Imagine you want to make a trip to downtown Atlanta without a car, bicycle, e-scooter, or other means of moving about.

Instead of summoning Uber or Lyft, or catching a train, you punch an app on your smartphone, walk to the street, and get picked up in moments by a MARTA bus heading that direction.

The charge for your ride? $2.50.

Could such an on-demand transportation component be an integral part of Atlanta’s transit future? Officials with MARTA and Georgia Tech say they’re about to find out.

The U.S. National Science Foundation has awarded the transit agency and school a $1-million grant to launch a pilot program, testing what’s known as an “On-Demand Multimodal Transit System Solution,” or ODMTS, around Atlanta.

The funding comes as part of the broader Civic Innovation Challenge program, which is helping foot the bill to develop community-based solutions to mobility and disaster challenges.

ODMTS, as MARTA officials relay, is considered a hybrid approach to traditional public transit and ride-share services. It “offers real-time routing that meets rider demand, optimizes vehicle use, and fills in service gaps left by a fixed bus route.”

One goal of ODMTS is to eliminate long waits at bus stops. Instead, riders would summon buses via smartphone apps to specific locations when they’re ready to head out, for example, to the grocery store or a MARTA train station.

“Exploring first- and last-mile connectivity options is important in providing transit service that meets the needs of everyone in metro Atlanta,” Collie Greenwood, MARTA’s deputy general manager, said in today’s grant announcement.  

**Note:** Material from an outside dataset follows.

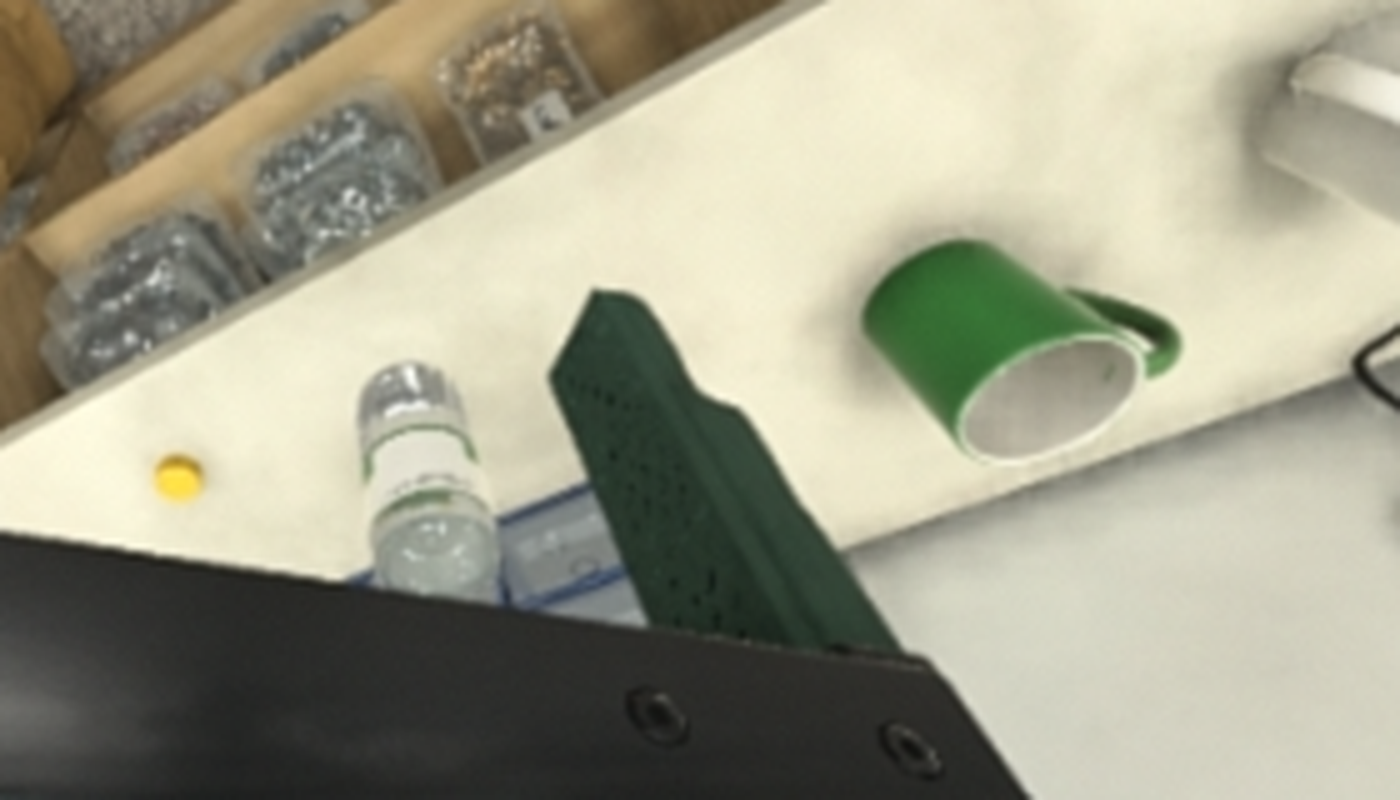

For starters, MARTA is partnering with the Georgia Tech Research Cooperation on the small-scale pilot program. The objective is to test the system’s efficiency and see if a version could be scaled across MARTA’s service area, as the agency retools and redesigns its network of bus transit.

MARTA says the initial ODMTS service will be test-driven in areas across the City of Atlanta, DeKalb, Fulton, and Clayton counties where there’s a need for more transit accessibility now.

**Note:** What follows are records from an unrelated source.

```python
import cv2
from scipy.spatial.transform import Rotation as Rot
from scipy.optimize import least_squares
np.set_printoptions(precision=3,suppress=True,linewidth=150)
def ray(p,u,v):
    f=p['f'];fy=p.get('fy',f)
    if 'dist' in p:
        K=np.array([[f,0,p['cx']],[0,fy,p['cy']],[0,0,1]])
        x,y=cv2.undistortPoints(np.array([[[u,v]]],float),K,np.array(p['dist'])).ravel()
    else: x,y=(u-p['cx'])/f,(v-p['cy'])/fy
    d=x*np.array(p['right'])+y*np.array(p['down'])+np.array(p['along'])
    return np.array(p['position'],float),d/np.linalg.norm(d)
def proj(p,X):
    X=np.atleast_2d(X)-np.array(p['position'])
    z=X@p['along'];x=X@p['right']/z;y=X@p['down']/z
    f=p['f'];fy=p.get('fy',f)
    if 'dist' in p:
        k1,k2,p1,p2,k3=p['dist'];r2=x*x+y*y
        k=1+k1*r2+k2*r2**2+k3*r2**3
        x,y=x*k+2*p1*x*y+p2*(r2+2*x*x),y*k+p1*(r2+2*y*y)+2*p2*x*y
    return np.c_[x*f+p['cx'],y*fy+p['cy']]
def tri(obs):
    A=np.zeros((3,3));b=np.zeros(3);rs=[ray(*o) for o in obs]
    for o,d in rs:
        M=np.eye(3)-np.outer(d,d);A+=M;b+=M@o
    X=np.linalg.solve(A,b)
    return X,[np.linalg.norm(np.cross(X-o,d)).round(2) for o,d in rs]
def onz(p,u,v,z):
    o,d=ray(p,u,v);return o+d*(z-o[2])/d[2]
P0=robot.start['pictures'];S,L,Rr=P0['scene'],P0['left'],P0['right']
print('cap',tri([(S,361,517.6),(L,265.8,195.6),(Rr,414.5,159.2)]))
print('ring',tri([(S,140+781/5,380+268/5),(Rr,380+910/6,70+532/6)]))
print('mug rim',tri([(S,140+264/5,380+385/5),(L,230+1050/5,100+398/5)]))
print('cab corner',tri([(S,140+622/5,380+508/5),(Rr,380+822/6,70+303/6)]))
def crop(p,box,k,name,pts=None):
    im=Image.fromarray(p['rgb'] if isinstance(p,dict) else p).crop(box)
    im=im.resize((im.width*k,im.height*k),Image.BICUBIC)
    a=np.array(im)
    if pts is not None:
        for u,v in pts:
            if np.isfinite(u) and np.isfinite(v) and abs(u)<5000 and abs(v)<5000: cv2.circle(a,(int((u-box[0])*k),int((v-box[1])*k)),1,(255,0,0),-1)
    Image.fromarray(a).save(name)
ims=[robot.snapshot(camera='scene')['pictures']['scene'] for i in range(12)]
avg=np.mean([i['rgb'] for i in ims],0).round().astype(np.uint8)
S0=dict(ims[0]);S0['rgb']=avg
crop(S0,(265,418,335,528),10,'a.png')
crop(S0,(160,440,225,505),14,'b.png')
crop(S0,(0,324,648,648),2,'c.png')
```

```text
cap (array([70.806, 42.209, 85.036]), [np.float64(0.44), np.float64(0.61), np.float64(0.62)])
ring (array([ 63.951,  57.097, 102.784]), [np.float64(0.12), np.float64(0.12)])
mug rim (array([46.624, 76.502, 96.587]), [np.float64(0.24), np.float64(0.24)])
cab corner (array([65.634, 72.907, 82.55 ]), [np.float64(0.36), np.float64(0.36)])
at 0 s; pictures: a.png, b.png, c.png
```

Plans call for connections to nearby, traditional bus route transfer hubs, such as Park & Ride and rail stations. MARTA’s current one-way fare of $2.50 will apply, with all transfers included, according to the agency.   

MARTA images via Shutterstock

Georgia Tech professor Pascal Van Hentenryck, alongside the institute’s Industrial and Systems Engineering team, will provide the required technology for the project. That includes routing logic, as well as rider, operator, and administrator system apps. 

In his own statement, Van Hentenryck called MARTA leadership “very forward-thinking” and “extremely collaborative” in providing Georgia Tech “with vast amounts of data and insights to drive the process.” 

MARTA officials say a start date for the pilot program—and details on how interested riders can participate—will be released in coming months.